Diese und die anderen bisher bekannten Möglichkeiten des Gehirns, Läsionen innerhalb eines Netzwerkes und über dessen Grenzen hinaus zu kompensieren, beschreibt Hartwigsen nun in einem Modell, das jüngst im Fachmagazin Trends in Cognitive Sciences veröffentlicht wurde. Dieses Modell basiert im Wesentlichen auf Studien, in denen bei Probanden mithilfe der sogenannten transkraniellen Hirnstimulation bestimmte Hirnareale mittels elektrischer Reize gezielt kurzzeitig gestört wurden. So konnte untersucht werden, wie das Gehirn reagieren könnte, wenn bestimmte Areale tatsächlich durch einen Schlaganfall oder andere Ereignisse ausfallen sollten – und welche Prozesse einsetzen könnten, um die Störung auszugleichen.

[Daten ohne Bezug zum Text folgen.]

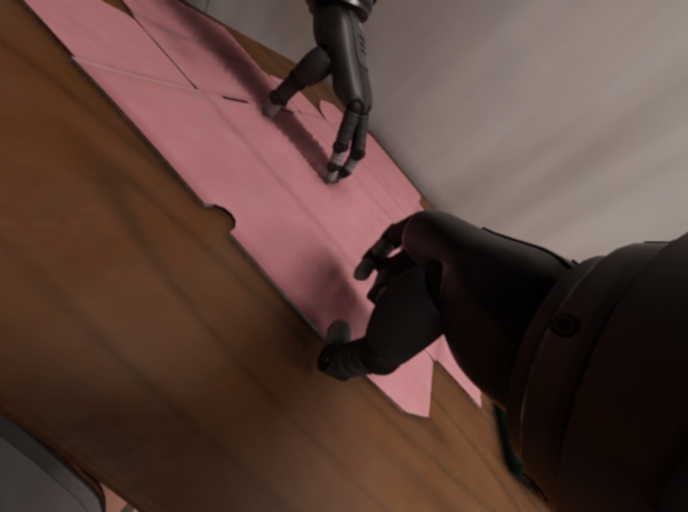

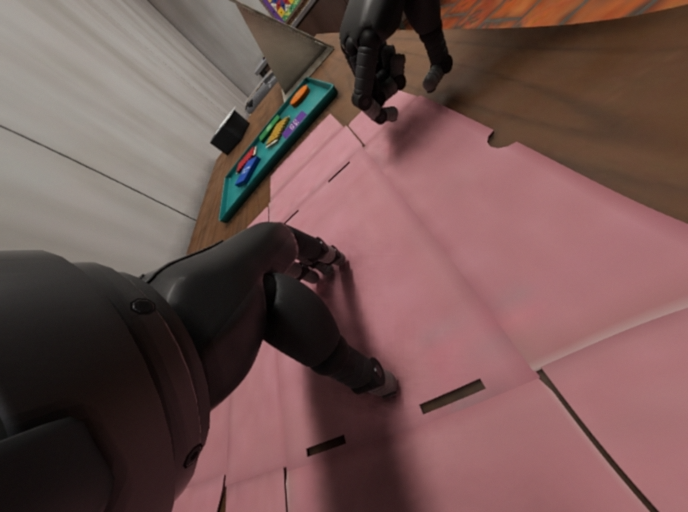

Basierend auf ihren Studien nimmt die Neurowissenschaftlerin an, dass das für spezifische geistige Fähigkeiten wie die Sprache generell auf zwei Wegen funktionieren kann: Einerseits können andere, noch intakte Hirnareale im selben Netzwerk einspringen, die auf die gleiche Funktion spezialisiert sind. Andererseits kann das auch durch die Aktivierung von Arealen eines benachbarten Netzwerks geschehen. „Es ist jedoch unwahrscheinlich, dass die zusätzlich mobilisierten Kapazitäten die ursprüngliche Fähigkeit komplett abdecken können. Im Falle der Sprache würden dann etwa bestimmte Defizite bleiben“, fügt sie hinzu. „Generell ist diese kurzzeitigen Anpassung, auch Neuroplastizität genannt, vermutlich ein fundamentaler Prozess, durch den wir einerseits Störungen ausgleichen und uns andererseits an eine sich ständig verändernde Umwelt anpassen können.“ Auch im alternden Gehirn spiele er eine grundlegende Rolle.

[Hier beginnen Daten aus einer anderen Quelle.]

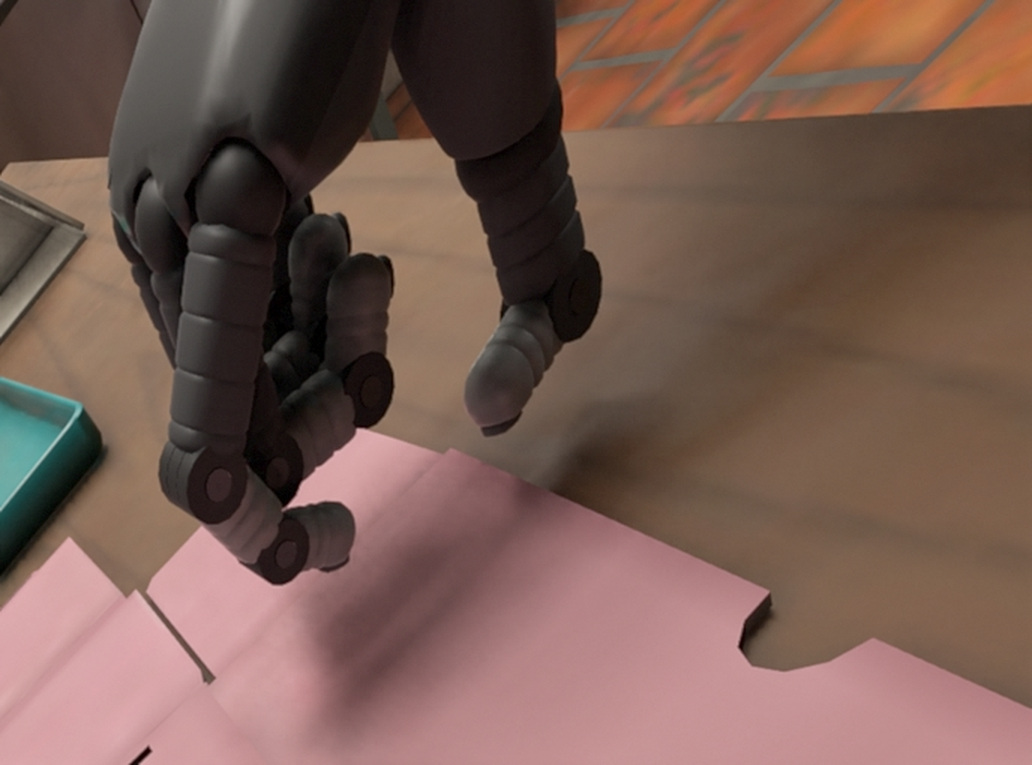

Die bisherigen Beobachtungen dazu beruhen im Wesentlichen auf Studien mit transkranieller Hirnstimulation an gesunden Probanden. Gesa Hartwigsen würde daher bisher von einem Modell sprechen, das nun durch weitere Studien mit einer größeren Zahl an Teilnehmern untermauert und auch an Patienten mit Hirnläsionen nach einem Schlaganfall überprüft werden muss.

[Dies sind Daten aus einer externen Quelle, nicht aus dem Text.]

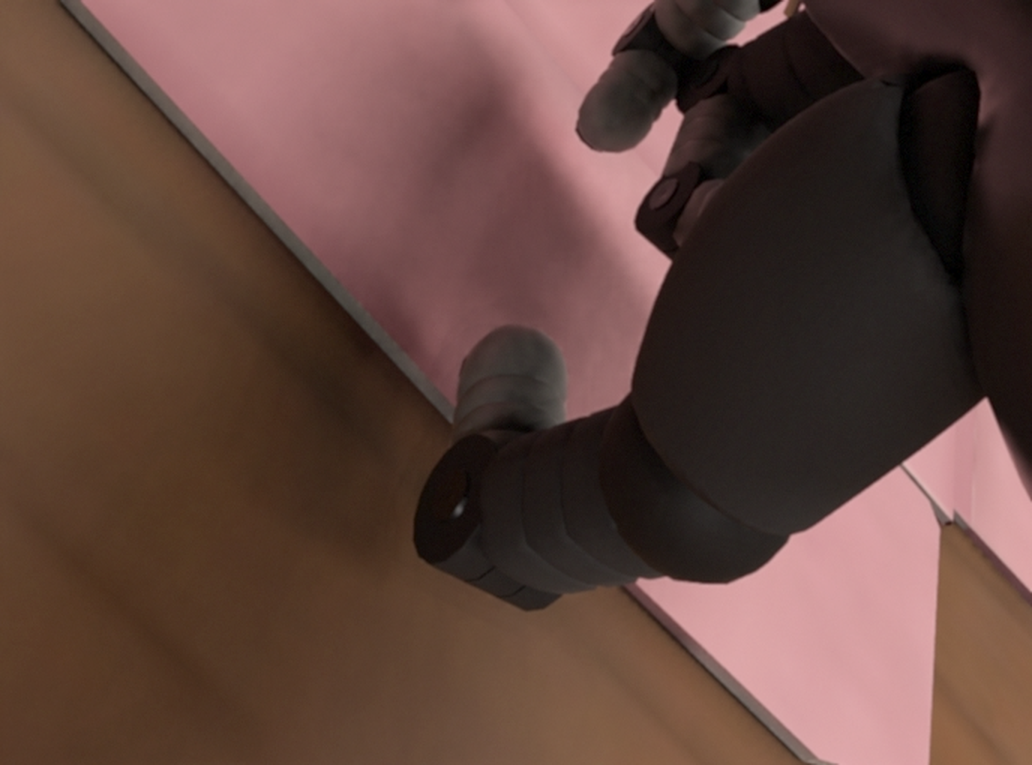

Ziel der Forschung ist es, zunächst das gesunde Netzwerk für verschiedene kognitive Funktionen zu verstehen, um so besser nachvollziehen zu können, welche Prozesse etwa nach einem Schlaganfall einsetzen – und wie sich diese gezielt fördern lassen. Sollten sich die Vermutungen bestätigen, könnte das beispielsweise für die Rehabilitation nach einem Schlaganfall bedeuten, dass nicht nur an der spezifischen Funktion wie der Sprache gearbeitet wird, sondern auch an allgemeinen Prozesse, vor allem wenn die spezifischen Fähigkeiten besonders beeinträchtigt sind. Neben Sprachübungen könnte etwa gleichzeitig das Arbeitsgedächtnis gefördert werden, indem der Betroffene übt zu zählen.